У Сергея Кирилловича заметно побелели виски. Он опять сел на такси и вечерами по-прежнему заезжал к нам. Ходил по комнате, курил, долго кашлял от глубоких затяжек: «Не будем преуменьшать реальные силы фашизма. Но он будет разбит... Фашистская армия — это не армия. Когда человеческая идея не цементирует... Встретит организованный отпор — рассыплется прахом...»
А в Мюнхене тем временем были подписаны постыдные соглашения. Ночью к нам прибежал из редакции Жано: «Старик, мы тонем в дерьме!..» Появилось новое слово «Судеты», и у парижанок зонтики «Чемберлен» — длинные, тощие, черные.
Наш сосед, кавалер Почетного легиона, рвал и метал: «Не полезем же мы в войну из-за этих чехов!..»

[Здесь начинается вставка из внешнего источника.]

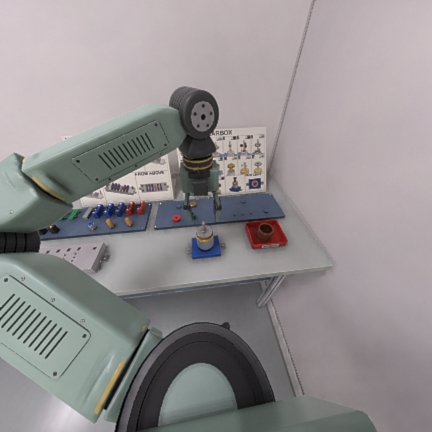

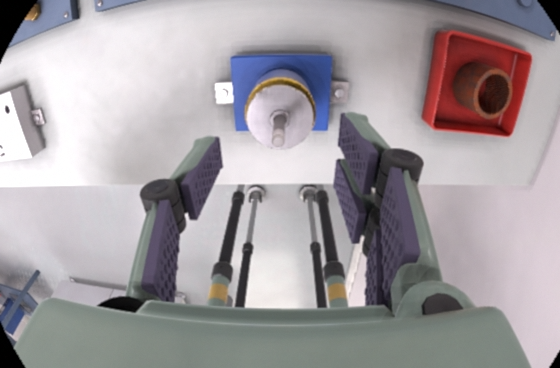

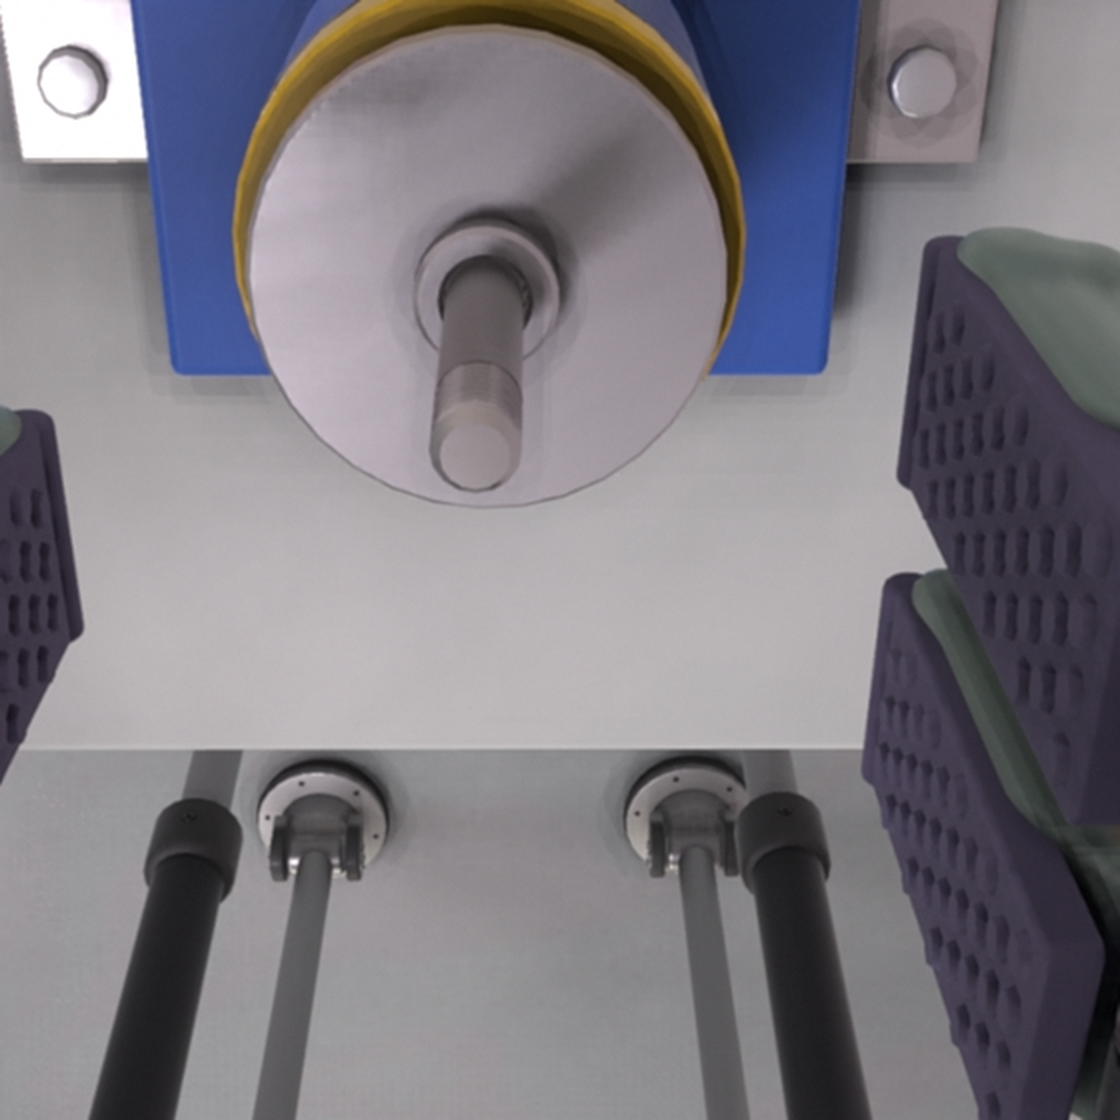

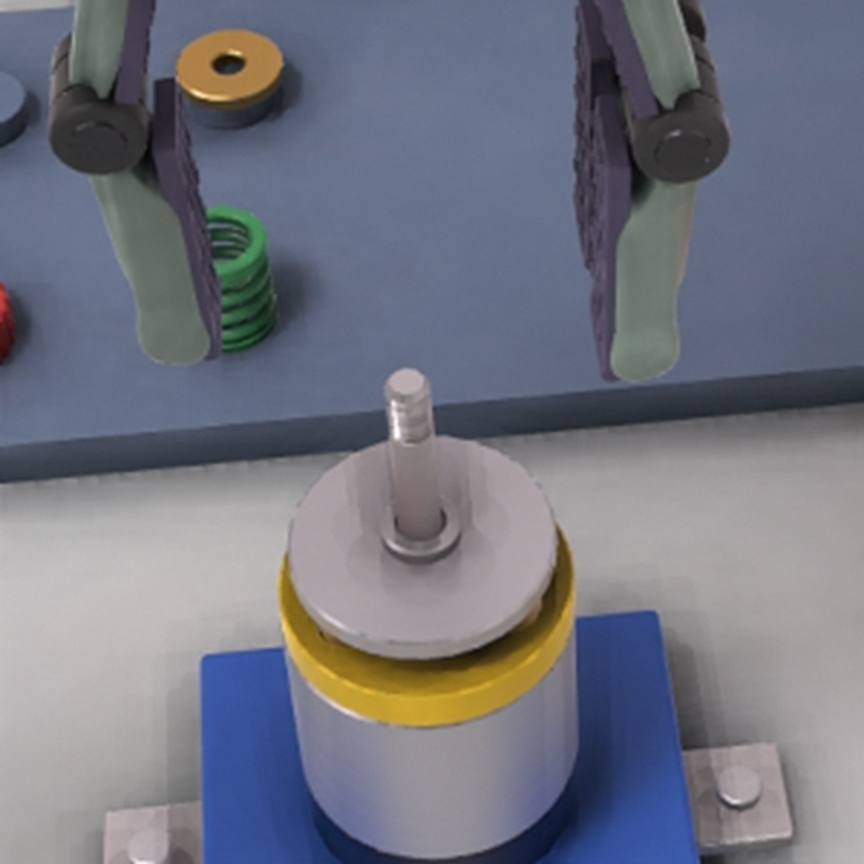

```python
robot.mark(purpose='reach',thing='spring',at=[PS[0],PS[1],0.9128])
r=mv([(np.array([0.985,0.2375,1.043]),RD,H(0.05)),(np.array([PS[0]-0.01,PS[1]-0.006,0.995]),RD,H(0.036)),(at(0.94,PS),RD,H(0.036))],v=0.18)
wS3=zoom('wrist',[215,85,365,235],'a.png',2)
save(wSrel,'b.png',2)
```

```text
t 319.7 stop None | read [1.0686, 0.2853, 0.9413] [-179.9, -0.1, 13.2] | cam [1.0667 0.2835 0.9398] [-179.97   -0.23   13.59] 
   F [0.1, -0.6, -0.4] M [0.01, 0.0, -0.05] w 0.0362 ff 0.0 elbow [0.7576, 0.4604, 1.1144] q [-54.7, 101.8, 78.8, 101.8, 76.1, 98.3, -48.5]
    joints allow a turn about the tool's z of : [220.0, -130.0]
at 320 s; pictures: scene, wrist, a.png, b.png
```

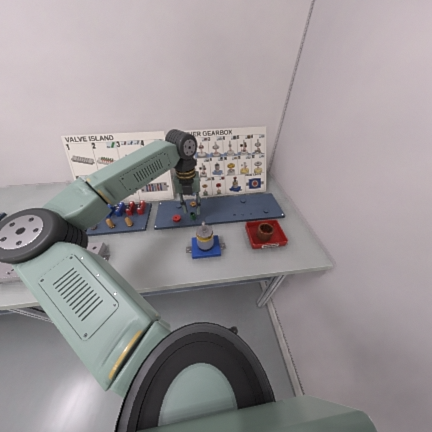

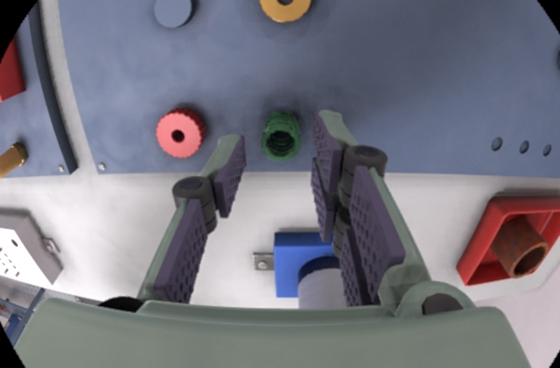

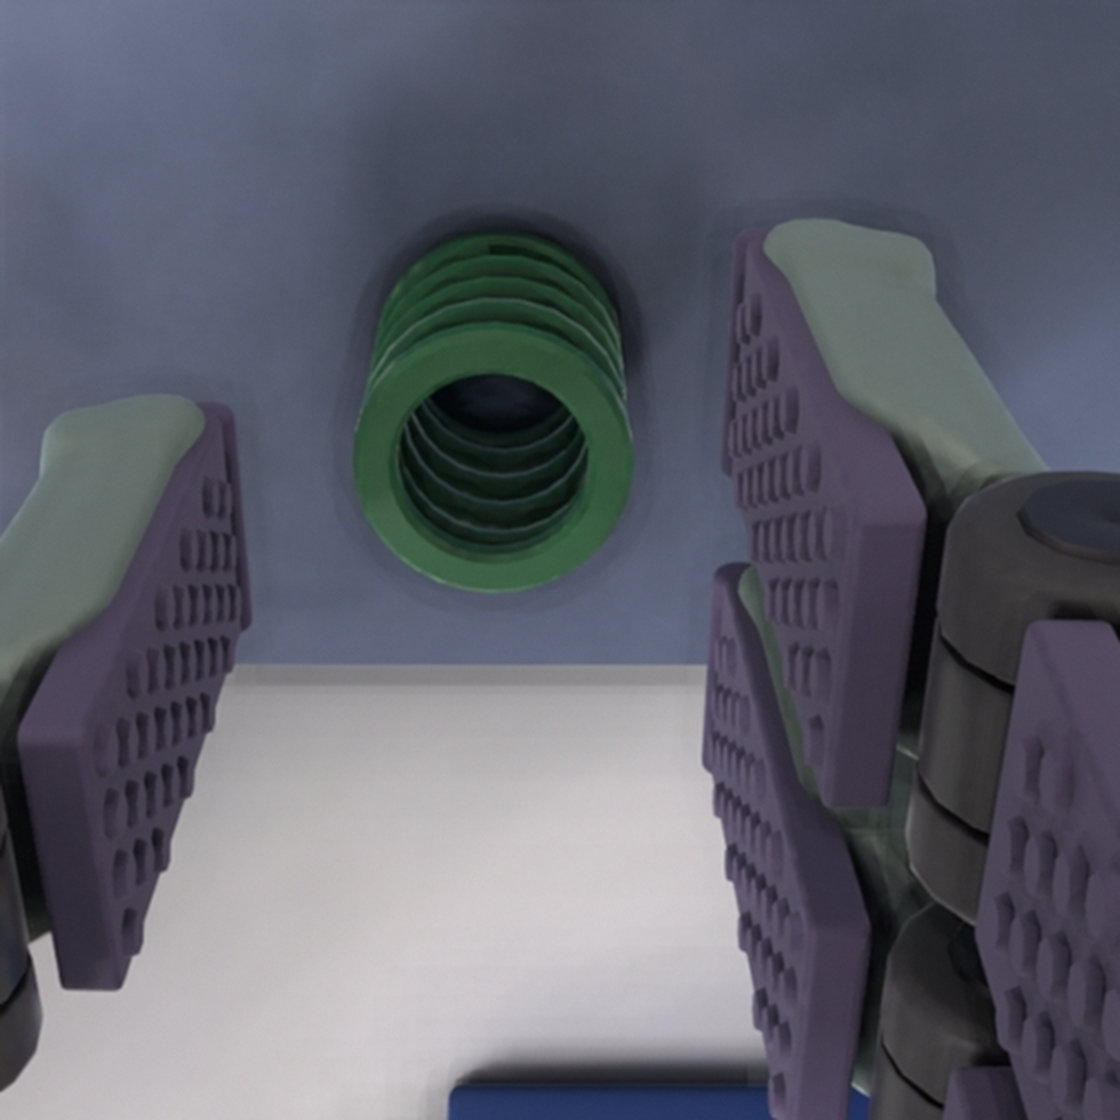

И хозяин бистро, бретонец с маленькой не по росту головой: «Почему мы должны воевать за эти Судеты? Нам-то зачем они?» И камамберовая наша лавочница: «При чем тут Франция? Нет, скажите сами, месье Кострофф, почему мы должны лезть в полымя за этих чехов?»
— Мюнхен? Это же великолепно! — говорил ветеран Вердена, месье Матюрен. — Мюнхен — это защита Европы от большевизма...
— Теперь можем спать спокойно, — вторил ему шеф.
— Бордель! — говорили настоящие французы. — Проститутки! Стыдно быть французом!..
И нескончаемые разговоры о войне — всюду.
Многие еще надеялись: «Войны не будет! Слава богу, пронесло...»
В Париж приехал Риббентроп. Встречали его торжественно.
— Шлюхи! — говорил папаша Анри. — Я тебе говорю — шлюхи!..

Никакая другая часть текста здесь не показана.